Gold and Bitcoin: Building a Smart Portfolio
In 2025, both gold and Bitcoin are hitting record highs, reigniting the debate over their role in the modern portfolio. More than rivals, they represent two distinct philosophies: stability versus innovation. Understanding how they complement each other is key to building a solid, diversified, and future-ready portfolio.
1️⃣ History and nature of the assets
Gold has served as a reference of value and trust for more than 2,600 years.
From the first Lydian coins to the 20th-century gold standard, it has endured wars, crises, and monetary transitions.
Bitcoin, born in 2009, is its digital counterpart: a decentralized, transparent, and scarce asset independent of governments or central banks.
Both represent opposing yet complementary pillars — gold is grounded in geology and tradition, while Bitcoin is built on technology and innovation.
2️⃣ Supply and scarcity: nature vs. code
Gold’s supply is limited by nature: around 216,000 tonnes have been mined throughout history.
Production grows slowly through mining and recycling, but depends on technological advances and geological discoveries.
Bitcoin, by contrast, has programmed scarcity: there will only ever be 21 million coins.
Over 95% have already been mined, and an estimated 20% are lost forever.
Its supply is immutable, transparent, and entirely verifiable.
AurumStack Tip 💬
While gold is scarce by nature, Bitcoin is scarce by design. Both follow the same logic: protecting value against unlimited fiat money creation.
3️⃣ Demand and current dynamics
Gold demand comes mainly from central banks, institutional investors, and the jewelry industry.
In 2024, central banks bought more than 1,000 tonnes for the third consecutive year, consolidating gold as the world’s second reserve asset after the U.S. dollar.

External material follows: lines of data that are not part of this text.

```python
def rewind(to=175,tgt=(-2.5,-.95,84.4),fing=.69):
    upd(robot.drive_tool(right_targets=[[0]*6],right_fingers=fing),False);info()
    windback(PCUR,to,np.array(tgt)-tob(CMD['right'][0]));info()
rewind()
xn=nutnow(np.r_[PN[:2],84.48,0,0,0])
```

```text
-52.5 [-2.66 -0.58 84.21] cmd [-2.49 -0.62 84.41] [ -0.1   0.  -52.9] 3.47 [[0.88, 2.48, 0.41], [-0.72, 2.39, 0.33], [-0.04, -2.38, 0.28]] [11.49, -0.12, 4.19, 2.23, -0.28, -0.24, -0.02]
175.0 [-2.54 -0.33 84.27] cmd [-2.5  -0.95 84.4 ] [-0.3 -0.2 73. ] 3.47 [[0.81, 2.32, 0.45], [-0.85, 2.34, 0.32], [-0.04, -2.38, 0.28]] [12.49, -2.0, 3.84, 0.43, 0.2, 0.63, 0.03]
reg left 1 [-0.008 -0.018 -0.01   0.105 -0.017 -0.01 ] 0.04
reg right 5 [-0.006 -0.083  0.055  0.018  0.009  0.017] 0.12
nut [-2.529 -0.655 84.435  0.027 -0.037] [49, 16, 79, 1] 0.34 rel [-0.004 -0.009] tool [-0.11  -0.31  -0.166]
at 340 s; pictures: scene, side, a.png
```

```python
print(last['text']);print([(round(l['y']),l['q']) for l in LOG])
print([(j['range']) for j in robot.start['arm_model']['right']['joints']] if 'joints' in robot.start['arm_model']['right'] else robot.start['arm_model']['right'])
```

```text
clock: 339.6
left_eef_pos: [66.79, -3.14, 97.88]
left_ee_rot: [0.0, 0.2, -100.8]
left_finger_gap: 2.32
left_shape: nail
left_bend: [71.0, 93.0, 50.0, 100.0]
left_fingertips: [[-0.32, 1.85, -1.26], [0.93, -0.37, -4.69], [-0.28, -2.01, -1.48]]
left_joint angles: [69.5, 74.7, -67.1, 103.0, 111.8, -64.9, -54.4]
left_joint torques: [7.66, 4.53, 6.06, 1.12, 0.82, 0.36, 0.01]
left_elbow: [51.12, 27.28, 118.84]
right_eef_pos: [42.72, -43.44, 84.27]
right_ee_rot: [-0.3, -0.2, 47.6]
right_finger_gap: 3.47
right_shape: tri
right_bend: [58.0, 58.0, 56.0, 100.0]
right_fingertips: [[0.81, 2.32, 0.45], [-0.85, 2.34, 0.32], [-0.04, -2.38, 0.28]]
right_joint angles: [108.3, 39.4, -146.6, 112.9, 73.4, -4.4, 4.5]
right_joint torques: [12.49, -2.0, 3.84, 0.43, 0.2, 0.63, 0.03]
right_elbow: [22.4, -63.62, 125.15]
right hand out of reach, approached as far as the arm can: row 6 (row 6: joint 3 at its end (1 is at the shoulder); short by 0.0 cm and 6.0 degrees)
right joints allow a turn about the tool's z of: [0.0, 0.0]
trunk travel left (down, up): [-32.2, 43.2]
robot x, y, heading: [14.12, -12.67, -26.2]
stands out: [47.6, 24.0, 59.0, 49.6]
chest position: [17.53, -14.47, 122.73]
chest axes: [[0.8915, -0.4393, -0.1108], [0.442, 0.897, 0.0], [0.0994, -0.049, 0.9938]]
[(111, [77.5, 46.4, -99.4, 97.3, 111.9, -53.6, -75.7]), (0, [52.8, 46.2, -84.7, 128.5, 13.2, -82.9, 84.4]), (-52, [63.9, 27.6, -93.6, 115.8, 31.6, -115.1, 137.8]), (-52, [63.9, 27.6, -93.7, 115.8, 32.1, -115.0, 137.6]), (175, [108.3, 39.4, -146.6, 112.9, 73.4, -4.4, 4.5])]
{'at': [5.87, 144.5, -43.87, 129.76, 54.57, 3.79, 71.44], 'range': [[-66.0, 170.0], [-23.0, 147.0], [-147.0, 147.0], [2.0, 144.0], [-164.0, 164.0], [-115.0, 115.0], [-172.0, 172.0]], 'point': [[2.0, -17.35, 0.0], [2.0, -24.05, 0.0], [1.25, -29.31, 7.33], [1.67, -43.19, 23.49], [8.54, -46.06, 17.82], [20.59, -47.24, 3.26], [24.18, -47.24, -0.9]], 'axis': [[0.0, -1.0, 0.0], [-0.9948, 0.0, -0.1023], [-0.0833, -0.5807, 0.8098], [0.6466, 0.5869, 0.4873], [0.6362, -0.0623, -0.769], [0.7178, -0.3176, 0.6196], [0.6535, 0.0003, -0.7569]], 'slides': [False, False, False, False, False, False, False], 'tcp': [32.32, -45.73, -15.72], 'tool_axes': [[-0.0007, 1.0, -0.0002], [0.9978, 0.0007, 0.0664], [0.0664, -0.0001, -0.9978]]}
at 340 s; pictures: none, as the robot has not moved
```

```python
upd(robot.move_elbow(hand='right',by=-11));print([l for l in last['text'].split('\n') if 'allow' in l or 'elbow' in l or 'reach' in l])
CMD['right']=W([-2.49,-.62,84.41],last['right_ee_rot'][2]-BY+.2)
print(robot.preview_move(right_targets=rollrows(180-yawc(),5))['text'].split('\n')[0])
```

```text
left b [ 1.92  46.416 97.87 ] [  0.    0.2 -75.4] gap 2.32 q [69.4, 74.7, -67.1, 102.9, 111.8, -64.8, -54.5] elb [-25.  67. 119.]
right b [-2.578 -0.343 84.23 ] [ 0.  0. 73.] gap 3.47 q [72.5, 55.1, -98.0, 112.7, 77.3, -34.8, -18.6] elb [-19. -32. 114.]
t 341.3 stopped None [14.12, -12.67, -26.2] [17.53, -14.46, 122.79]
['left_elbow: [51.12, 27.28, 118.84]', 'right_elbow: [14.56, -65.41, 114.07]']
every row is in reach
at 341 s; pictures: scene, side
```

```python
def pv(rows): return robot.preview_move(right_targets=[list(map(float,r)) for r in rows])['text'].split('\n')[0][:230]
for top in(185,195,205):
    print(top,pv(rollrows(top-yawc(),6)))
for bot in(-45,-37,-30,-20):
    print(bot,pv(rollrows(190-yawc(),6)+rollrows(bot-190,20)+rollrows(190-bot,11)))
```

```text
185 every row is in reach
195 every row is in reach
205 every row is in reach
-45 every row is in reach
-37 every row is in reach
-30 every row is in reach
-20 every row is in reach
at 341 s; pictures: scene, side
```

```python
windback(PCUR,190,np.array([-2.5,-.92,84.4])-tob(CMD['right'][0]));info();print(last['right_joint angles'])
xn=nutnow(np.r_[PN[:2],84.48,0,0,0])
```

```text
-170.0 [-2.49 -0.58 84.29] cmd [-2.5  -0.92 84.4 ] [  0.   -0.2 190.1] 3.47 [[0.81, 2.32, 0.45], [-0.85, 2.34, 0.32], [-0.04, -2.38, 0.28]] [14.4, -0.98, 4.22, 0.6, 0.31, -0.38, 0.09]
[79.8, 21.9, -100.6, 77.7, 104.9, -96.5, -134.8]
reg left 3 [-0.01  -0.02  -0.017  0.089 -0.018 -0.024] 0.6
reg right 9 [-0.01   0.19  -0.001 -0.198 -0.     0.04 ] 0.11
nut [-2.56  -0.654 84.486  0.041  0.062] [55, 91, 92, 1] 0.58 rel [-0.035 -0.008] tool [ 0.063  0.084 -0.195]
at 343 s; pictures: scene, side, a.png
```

Meanwhile, Bitcoin reached an inflection point with the approval of spot ETFs in the United States.
This milestone attracted unprecedented institutional inflows, legitimizing its role as a financial asset and alternative investment vehicle.
4️⃣ Strategic portfolio allocation
According to investment firms and institutional studies, typical allocations are:
- Gold: between 2% and 10% of a portfolio, reaching up to 15–20% in defensive strategies.
- Bitcoin: between 1% and 5% as a diversifying asset.
During 2020–2024, adding a small Bitcoin exposure improved the Sharpe ratio of many mixed portfolios, thanks to its low correlation with traditional assets.
• In a defensive portfolio, gold acts as a
store of value.
• Bitcoin functions as atechnological option with
long-term upside potential.
5️⃣ Risk and correlations
Gold tends to shine when real interest rates fall or geopolitical uncertainty rises, offering moderate volatility.
Bitcoin, in contrast, reacts more strongly to liquidity cycles and institutional risk appetite, showing sharper moves both up and down.
Combining both assets helps reduce total portfolio volatility while capturing diverse performance drivers.
6️⃣ Regulatory landscape
Both assets are increasingly integrated into the global financial framework.
- Physical gold follows international LBMA Good Delivery standards.
- Bitcoin is covered by the MiCA regulation in the European Union and recognized by the SEC in the United States, classified as a commodity in the spot market and backing newly approved ETFs.
These regulations provide legal certainty and encourage broader institutional adoption.
7️⃣ Practical allocation example
A balanced defensive structure might look like this:
• 25% physical gold or gold-backed ETFs
• 5% Bitcoin, preferably via ETF or secure custody
• 70% other assets (equities, bonds, cash)
Periodic rebalancing —for example, once per year— allows you to capture gains and keep risk in check, without resorting to market timing.
🧭 Conclusion
Gold and Bitcoin represent two sides of the same coin: the pursuit of value preservation amid uncertainty.
Combining them allows investors to benefit from the historical resilience of the former and the technological potential of the latter.
AurumStack Tip 💬
A modern portfolio is not defined only by what it earns, but by what it withstands.